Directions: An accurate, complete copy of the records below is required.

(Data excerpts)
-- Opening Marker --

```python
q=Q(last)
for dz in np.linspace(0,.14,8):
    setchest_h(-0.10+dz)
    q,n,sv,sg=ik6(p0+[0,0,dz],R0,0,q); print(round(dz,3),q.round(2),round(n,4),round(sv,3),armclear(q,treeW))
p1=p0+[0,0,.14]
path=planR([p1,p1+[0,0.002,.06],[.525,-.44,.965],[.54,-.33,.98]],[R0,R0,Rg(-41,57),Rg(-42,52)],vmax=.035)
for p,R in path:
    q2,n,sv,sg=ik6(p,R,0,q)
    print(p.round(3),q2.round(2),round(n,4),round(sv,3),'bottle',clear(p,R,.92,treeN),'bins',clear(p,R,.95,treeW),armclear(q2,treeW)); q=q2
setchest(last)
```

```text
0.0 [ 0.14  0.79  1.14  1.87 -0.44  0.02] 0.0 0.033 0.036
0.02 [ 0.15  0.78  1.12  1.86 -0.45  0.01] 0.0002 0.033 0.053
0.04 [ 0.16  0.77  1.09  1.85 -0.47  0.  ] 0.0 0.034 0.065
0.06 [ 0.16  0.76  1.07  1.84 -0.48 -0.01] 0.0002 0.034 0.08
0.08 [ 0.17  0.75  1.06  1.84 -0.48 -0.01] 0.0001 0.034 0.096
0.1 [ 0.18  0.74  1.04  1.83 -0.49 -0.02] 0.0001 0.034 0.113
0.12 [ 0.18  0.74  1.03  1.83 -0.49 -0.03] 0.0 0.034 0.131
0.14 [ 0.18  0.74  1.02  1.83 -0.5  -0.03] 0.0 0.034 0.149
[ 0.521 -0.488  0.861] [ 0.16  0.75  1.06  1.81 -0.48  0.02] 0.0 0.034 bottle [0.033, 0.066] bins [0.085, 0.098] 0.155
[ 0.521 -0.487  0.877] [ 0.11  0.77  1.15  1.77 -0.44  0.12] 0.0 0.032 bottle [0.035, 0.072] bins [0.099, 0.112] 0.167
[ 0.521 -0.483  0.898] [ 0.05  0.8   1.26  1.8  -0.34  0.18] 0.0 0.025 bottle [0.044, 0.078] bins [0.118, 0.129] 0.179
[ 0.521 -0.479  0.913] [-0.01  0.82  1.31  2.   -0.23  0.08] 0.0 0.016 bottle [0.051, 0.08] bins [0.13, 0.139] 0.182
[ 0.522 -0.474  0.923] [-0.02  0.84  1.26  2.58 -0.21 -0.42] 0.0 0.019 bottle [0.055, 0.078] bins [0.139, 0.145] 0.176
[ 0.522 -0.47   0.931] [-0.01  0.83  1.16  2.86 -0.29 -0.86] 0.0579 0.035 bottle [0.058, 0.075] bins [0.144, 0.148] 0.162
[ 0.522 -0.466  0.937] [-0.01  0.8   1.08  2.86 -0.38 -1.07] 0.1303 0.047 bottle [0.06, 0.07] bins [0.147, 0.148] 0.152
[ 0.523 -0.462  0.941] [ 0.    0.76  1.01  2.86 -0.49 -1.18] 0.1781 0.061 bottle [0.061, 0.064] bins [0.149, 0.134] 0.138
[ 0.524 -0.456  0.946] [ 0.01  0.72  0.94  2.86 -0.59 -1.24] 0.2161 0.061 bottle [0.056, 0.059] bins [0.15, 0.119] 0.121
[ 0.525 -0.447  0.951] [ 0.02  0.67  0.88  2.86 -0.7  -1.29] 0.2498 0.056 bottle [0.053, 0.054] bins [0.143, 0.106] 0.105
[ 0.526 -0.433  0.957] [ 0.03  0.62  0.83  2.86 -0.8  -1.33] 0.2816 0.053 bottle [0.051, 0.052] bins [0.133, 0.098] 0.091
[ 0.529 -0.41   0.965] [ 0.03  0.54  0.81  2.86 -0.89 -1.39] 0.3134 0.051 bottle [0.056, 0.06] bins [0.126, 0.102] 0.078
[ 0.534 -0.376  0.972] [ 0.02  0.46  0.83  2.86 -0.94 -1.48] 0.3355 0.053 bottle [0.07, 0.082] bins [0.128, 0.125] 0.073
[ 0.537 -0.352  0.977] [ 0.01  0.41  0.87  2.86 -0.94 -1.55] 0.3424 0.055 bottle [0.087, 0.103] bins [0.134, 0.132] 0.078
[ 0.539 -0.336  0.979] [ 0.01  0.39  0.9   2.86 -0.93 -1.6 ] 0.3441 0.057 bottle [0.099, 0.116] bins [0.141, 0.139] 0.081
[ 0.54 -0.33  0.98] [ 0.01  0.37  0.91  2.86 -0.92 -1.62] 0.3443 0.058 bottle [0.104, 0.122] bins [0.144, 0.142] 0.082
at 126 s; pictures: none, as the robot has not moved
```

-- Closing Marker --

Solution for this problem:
```python
q=Q(last)
for dz in np.linspace(0,.14,8):
    setchest_h(-0.10+dz)
    q,n,sv,sg=ik6(p0+[0,0,dz],R0,0,q); print(round(dz,3),q.round(2),round(n,4),round(sv,3),armclear(q,treeW))
p1=p0+[0,0,.14]
path=planR([p1,p1+[0,0.002,.06],[.525,-.44,.965],[.54,-.33,.98]],[R0,R0,Rg(-41,57),Rg(-42,52)],vmax=.035)
for p,R in path:
    q2,n,sv,sg=ik6(p,R,0,q)
    print(p.round(3),q2.round(2),round(n,4),round(sv,3),'bottle',clear(p,R,.92,treeN),'bins',clear(p,R,.95,treeW),armclear(q2,treeW)); q=q2
setchest(last)
```

```text
0.0 [ 0.14  0.79  1.14  1.87 -0.44  0.02] 0.0 0.033 0.036
0.02 [ 0.15  0.78  1.12  1.86 -0.45  0.01] 0.0002 0.033 0.053
0.04 [ 0.16  0.77  1.09  1.85 -0.47  0.  ] 0.0 0.034 0.065
0.06 [ 0.16  0.76  1.07  1.84 -0.48 -0.01] 0.0002 0.034 0.08
0.08 [ 0.17  0.75  1.06  1.84 -0.48 -0.01] 0.0001 0.034 0.096
0.1 [ 0.18  0.74  1.04  1.83 -0.49 -0.02] 0.0001 0.034 0.113
0.12 [ 0.18  0.74  1.03  1.83 -0.49 -0.03] 0.0 0.034 0.131
0.14 [ 0.18  0.74  1.02  1.83 -0.5  -0.03] 0.0 0.034 0.149
[ 0.521 -0.488  0.861] [ 0.16  0.75  1.06  1.81 -0.48  0.02] 0.0 0.034 bottle [0.033, 0.066] bins [0.085, 0.098] 0.155
[ 0.521 -0.487  0.877] [ 0.11  0.77  1.15  1.77 -0.44  0.12] 0.0 0.032 bottle [0.035, 0.072] bins [0.099, 0.112] 0.167
[ 0.521 -0.483  0.898] [ 0.05  0.8   1.26  1.8  -0.34  0.18] 0.0 0.025 bottle [0.044, 0.078] bins [0.118, 0.129] 0.179
[ 0.521 -0.479  0.913] [-0.01  0.82  1.31  2.   -0.23  0.08] 0.0 0.016 bottle [0.051, 0.08] bins [0.13, 0.139] 0.182
[ 0.522 -0.474  0.923] [-0.02  0.84  1.26  2.58 -0.21 -0.42] 0.0 0.019 bottle [0.055, 0.078] bins [0.139, 0.145] 0.176
[ 0.522 -0.47   0.931] [-0.01  0.83  1.16  2.86 -0.29 -0.86] 0.0579 0.035 bottle [0.058, 0.075] bins [0.144, 0.148] 0.162
[ 0.522 -0.466  0.937] [-0.01  0.8   1.08  2.86 -0.38 -1.07] 0.1303 0.047 bottle [0.06, 0.07] bins [0.147, 0.148] 0.152
[ 0.523 -0.462  0.941] [ 0.    0.76  1.01  2.86 -0.49 -1.18] 0.1781 0.061 bottle [0.061, 0.064] bins [0.149, 0.134] 0.138
[ 0.524 -0.456  0.946] [ 0.01  0.72  0.94  2.86 -0.59 -1.24] 0.2161 0.061 bottle [0.056, 0.059] bins [0.15, 0.119] 0.121
[ 0.525 -0.447  0.951] [ 0.02  0.67  0.88  2.86 -0.7  -1.29] 0.2498 0.056 bottle [0.053, 0.054] bins [0.143, 0.106] 0.105
[ 0.526 -0.433  0.957] [ 0.03  0.62  0.83  2.86 -0.8  -1.33] 0.2816 0.053 bottle [0.051, 0.052] bins [0.133, 0.098] 0.091
[ 0.529 -0.41   0.965] [ 0.03  0.54  0.81  2.86 -0.89 -1.39] 0.3134 0.051 bottle [0.056, 0.06] bins [0.126, 0.102] 0.078
[ 0.534 -0.376  0.972] [ 0.02  0.46  0.83  2.86 -0.94 -1.48] 0.3355 0.053 bottle [0.07, 0.082] bins [0.128, 0.125] 0.073
[ 0.537 -0.352  0.977] [ 0.01  0.41  0.87  2.86 -0.94 -1.55] 0.3424 0.055 bottle [0.087, 0.103] bins [0.134, 0.132] 0.078
[ 0.539 -0.336  0.979] [ 0.01  0.39  0.9   2.86 -0.93 -1.6 ] 0.3441 0.057 bottle [0.099, 0.116] bins [0.141, 0.139] 0.081
[ 0.54 -0.33  0.98] [ 0.01  0.37  0.91  2.86 -0.92 -1.62] 0.3443 0.058 bottle [0.104, 0.122] bins [0.144, 0.142] 0.082
at 126 s; pictures: none, as the robot has not moved
```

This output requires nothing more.